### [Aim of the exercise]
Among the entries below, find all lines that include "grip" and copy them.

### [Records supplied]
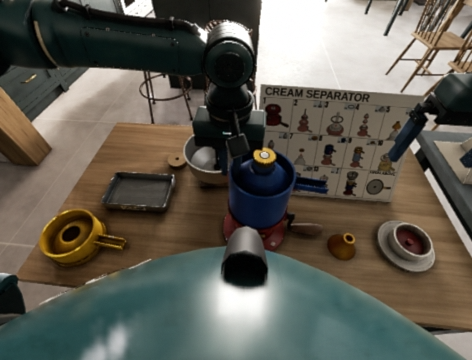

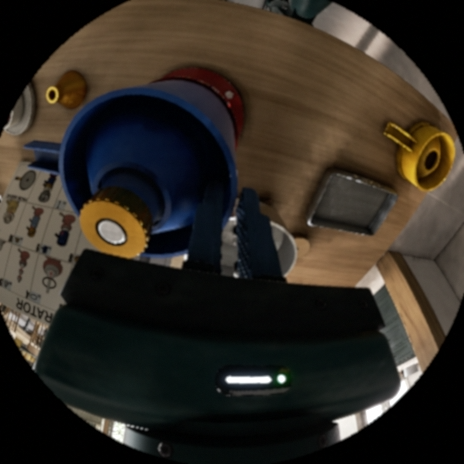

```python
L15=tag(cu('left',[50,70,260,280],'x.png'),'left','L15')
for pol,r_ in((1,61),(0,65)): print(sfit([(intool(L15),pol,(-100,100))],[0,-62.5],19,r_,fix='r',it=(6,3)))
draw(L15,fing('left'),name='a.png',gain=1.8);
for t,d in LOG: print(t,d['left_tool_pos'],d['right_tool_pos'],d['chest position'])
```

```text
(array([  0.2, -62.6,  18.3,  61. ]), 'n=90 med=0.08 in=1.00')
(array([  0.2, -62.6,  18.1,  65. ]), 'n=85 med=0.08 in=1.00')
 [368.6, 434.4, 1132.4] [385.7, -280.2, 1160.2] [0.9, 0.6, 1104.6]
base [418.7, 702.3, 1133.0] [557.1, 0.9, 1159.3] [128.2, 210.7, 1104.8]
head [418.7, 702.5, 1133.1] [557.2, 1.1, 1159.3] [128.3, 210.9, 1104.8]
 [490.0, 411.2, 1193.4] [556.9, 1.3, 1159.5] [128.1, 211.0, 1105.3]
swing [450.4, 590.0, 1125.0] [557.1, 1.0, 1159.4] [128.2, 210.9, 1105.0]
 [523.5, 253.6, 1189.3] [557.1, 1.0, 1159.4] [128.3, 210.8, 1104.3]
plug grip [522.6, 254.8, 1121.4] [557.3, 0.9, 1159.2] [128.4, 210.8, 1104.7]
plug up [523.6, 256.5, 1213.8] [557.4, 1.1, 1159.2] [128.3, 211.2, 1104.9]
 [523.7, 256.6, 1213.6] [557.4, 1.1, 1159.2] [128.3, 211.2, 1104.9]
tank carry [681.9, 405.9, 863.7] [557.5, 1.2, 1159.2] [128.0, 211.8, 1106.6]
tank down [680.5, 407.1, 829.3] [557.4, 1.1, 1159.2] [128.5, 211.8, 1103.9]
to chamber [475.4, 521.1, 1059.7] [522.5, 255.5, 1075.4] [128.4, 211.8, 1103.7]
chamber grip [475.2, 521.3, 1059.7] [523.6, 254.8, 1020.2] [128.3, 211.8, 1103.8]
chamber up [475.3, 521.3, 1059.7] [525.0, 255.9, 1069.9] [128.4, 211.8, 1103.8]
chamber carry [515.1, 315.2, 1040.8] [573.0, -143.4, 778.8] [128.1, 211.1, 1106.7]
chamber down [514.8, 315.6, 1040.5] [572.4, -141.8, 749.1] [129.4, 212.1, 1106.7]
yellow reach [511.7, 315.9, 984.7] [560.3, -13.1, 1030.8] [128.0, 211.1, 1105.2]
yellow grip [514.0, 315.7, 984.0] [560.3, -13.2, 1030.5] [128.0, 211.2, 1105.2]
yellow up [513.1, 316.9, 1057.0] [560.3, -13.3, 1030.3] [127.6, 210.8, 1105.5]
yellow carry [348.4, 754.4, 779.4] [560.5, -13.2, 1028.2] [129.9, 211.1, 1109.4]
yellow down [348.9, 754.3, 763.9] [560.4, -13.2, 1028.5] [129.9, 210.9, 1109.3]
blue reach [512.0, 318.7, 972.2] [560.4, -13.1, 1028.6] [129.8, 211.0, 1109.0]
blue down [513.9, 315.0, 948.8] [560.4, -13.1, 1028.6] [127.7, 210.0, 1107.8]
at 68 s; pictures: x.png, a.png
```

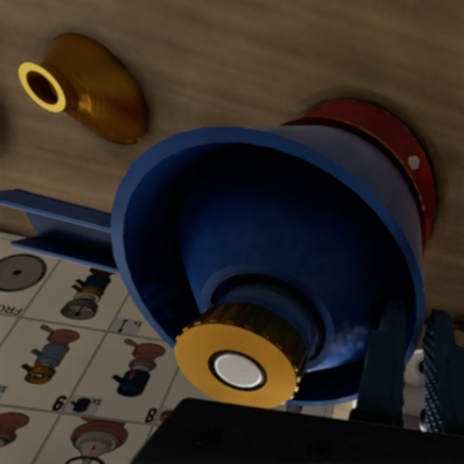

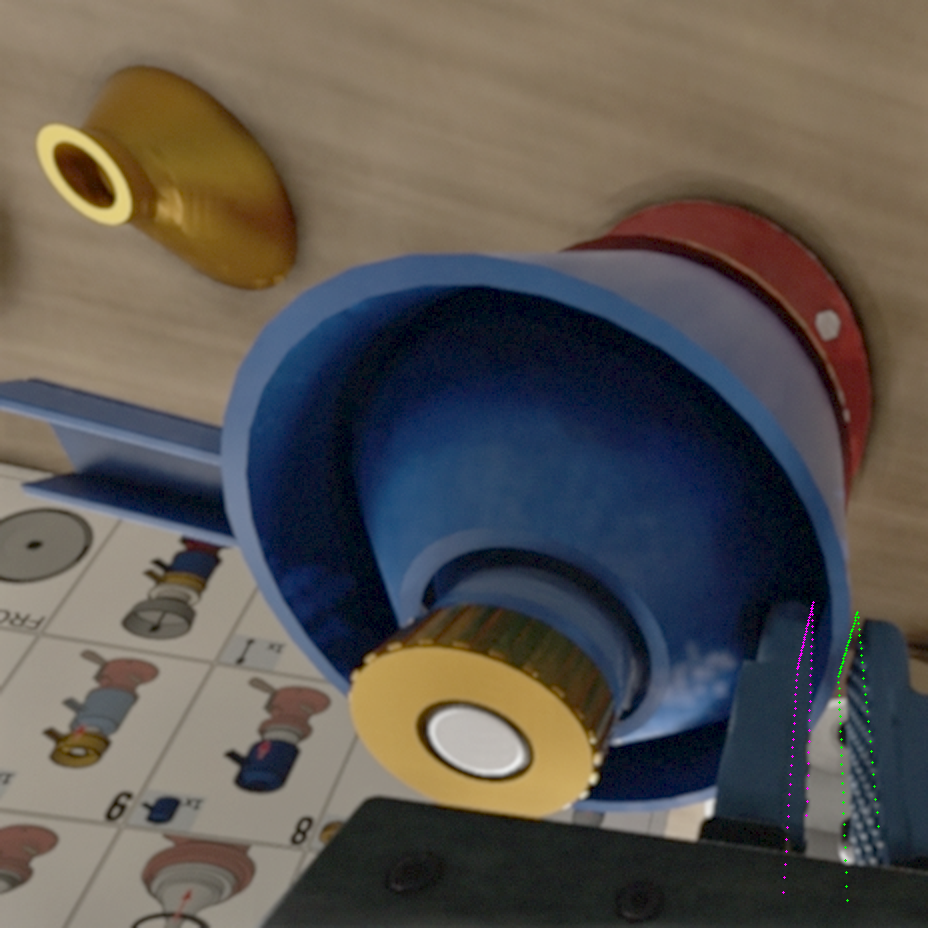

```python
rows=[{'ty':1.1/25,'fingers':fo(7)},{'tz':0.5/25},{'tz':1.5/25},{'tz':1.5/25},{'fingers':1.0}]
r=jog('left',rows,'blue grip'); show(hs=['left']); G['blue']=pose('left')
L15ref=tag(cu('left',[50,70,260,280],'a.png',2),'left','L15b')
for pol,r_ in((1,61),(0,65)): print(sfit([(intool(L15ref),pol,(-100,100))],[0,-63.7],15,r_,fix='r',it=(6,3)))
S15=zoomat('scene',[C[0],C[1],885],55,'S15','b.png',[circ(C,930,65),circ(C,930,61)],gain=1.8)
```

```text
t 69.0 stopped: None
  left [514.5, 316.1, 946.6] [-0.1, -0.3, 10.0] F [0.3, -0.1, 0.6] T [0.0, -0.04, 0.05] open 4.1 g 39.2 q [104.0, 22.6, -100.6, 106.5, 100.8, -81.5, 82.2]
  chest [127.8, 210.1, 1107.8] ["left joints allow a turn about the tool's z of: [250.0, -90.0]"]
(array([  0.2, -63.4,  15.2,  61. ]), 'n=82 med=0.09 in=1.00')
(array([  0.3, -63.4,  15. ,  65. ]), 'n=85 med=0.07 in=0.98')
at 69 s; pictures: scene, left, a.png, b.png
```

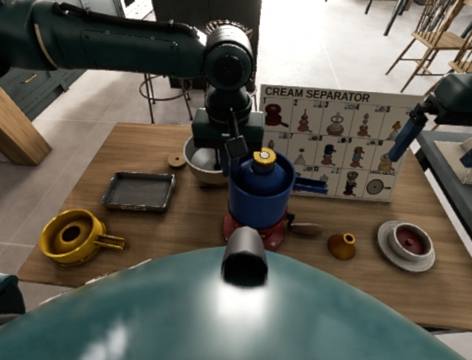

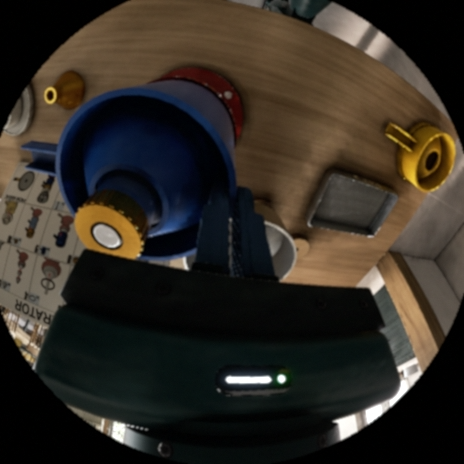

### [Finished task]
plug grip [522.6, 254.8, 1121.4] [557.3, 0.9, 1159.2] [128.4, 210.8, 1104.7]
chamber grip [475.2, 521.3, 1059.7] [523.6, 254.8, 1020.2] [128.3, 211.8, 1103.8]
yellow grip [514.0, 315.7, 984.0] [560.3, -13.2, 1030.5] [128.0, 211.2, 1105.2]
r=jog('left',rows,'blue grip'); show(hs=['left']); G['blue']=pose('left')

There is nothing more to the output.